Par Lea Sharkey
Passage au crible n° 162
Deux mois après la signature du presidential memoranda visant à relancer les oléoducs Keystone XL et Dakota Access, le président américain a délivré le 24 mars un permis de construire à TransCanada, maître d’œuvre du pipeline transfrontalier. Quelques mois après l’entrée en vigueur de l’Accord de Paris, Donald Trump affiche ainsi son soutien à l’exploitation des énergies fossiles. Il méconnaît par là même les préoccupations environnementales, tout en affirmant vouloir conforter la sécurité énergétique du pays.
> Rappel historique
> Cadrage théorique
> Analyse
> Références
Rappel historique
Proposé en 2008 par la société TransCanada, l’oléoduc Keystone XL devrait transporter le pétrole des sables bitumineux de l’Alberta jusqu’au complexe de raffineries du golfe du Mexique. L’oléoduc intra américain Dakota Access, réalisé par l’opérateur Energy Transfer Partner, relierait quant à lui le Dakota du Nord à l’Illinois. Divisant fortement l’opinion, ces infrastructures ont soulevé une opposition sur le plan national. Ces travaux nécessitant une validation présidentielle du fait de leur caractère transfrontalier, le Président Barack Obama avait rejeté définitivement Keystone XL le 6 novembre 2015, consolidant de cette façon un leadership climatique qu’il tentait d’établir en partenariat avec la Chine. Les entretiens bilatéraux menés en amont de la COP21 témoignèrent de cette ligne politique.
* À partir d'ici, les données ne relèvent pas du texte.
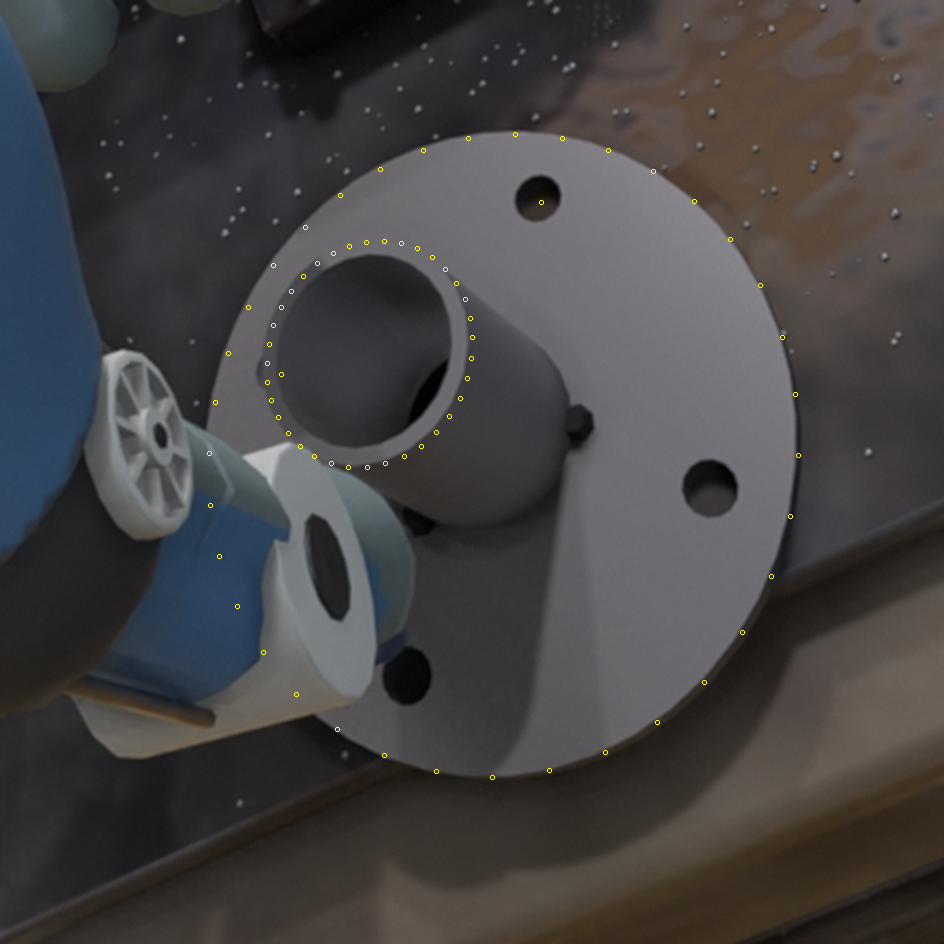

Les deux projets suscitent la mobilisation d’acteurs aux orientations et aux moyens divers. Ils signalent les risques environnementaux liés à la possibilité d’une fuite, menaçant les ressources en eau – les tracés se déployant sous plusieurs lacs et rivières – mais aussi la biodiversité locale et la santé publique. La critique porte également sur l’extraction de sables bitumineux, dont la transformation en pétrole implique d’importantes quantités d’énergie, estimées jusqu’à 37% par le think tank canadien Pembina Institute. Les organisations environnementales déplorent enfin un investissement à long terme dans les énergies fossiles au détriment d’autres sources propres, confortant la dépendance au pétrole des États-Unis, alors même que la Chine et l’Inde, grands émetteurs de CO2, sont les premiers Etats à investir dans les énergies renouvelables.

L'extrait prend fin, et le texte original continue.